There are a plethora of "performance enhancing"drinks and supplements on the market that work on a variety of biological functions. Some are just straight caffeine, others attempt to increase levels of certain hormones, still more pump you full of carbohydrates or proteins and a relatively new group to the mix utilize nitrates to boost muscle endurance.
The specific nitrate at work here is converted to one helpful fellow called nitric oxide, not to be confused with nitrous oxide which is laughing gas. Nitric oxide is a gas that acts in the body as a neurotransmitter, meaning that it carries messages from the brain. In it's messaging work, however NO is directly responsible for controlling the flow of blood and oxygen to certain parts of that body when they need it most.

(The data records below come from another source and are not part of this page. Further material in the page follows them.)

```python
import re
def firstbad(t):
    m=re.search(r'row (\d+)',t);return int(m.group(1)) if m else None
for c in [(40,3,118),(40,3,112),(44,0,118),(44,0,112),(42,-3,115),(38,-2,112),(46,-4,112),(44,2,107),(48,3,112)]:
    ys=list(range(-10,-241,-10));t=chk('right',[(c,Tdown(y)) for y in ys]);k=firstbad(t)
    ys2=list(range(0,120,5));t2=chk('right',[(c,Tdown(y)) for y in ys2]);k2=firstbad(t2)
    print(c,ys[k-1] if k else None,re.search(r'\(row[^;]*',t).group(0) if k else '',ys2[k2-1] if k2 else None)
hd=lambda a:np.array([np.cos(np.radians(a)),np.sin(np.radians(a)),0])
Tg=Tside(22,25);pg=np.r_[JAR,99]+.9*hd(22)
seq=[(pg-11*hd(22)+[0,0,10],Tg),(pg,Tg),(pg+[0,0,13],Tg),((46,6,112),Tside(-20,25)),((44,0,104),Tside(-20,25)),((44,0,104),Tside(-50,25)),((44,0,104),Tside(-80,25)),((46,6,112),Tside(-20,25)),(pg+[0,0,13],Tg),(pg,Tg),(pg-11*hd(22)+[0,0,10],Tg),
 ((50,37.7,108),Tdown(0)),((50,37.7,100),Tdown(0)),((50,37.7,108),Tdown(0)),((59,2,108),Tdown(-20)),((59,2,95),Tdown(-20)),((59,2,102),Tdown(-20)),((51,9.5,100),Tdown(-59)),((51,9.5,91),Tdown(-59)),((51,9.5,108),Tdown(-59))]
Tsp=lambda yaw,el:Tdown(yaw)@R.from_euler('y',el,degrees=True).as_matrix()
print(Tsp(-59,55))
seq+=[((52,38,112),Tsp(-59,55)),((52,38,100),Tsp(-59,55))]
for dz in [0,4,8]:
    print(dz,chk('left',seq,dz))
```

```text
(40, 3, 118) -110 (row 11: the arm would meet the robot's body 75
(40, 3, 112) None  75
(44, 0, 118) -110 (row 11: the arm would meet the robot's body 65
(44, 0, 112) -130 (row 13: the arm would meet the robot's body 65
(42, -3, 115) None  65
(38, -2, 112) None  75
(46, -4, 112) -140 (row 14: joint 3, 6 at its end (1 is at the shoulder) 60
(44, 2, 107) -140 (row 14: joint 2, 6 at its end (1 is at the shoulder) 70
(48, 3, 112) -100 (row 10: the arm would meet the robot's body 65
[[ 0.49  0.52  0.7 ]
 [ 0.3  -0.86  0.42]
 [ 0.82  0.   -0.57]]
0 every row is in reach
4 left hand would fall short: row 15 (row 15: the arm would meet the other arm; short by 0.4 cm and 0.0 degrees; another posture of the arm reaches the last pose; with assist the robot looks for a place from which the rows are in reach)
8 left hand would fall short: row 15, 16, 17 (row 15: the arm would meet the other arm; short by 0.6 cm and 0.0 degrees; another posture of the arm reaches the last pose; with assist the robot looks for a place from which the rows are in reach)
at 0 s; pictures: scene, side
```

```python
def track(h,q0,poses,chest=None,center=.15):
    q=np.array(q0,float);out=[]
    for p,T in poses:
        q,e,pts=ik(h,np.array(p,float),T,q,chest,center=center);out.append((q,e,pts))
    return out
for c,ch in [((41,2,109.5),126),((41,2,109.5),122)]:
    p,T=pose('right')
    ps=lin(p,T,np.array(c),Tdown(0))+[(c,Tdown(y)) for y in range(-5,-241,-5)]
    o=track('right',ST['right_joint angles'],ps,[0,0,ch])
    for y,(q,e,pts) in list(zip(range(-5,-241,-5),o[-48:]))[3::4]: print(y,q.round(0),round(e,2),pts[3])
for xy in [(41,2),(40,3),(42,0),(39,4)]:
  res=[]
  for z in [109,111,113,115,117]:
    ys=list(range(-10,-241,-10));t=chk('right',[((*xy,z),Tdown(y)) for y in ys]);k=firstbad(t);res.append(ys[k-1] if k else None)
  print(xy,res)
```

But there's something special about how NO does it. Think of it this way: You have a narrow tube and you're trying to blow water through it. Give enough time you can move a large amount of water but to increase the flow you have to increase the amount of pressure you put behind it. You'd have to really puff up your cheeks and struggle a bit. Or you could just use a wider tube.
NO opens and relaxes the blood vessels which allows more blood to travel through them while also lowering blood pressure. Nitric oxide supplements have been very popular amongst body builders for years.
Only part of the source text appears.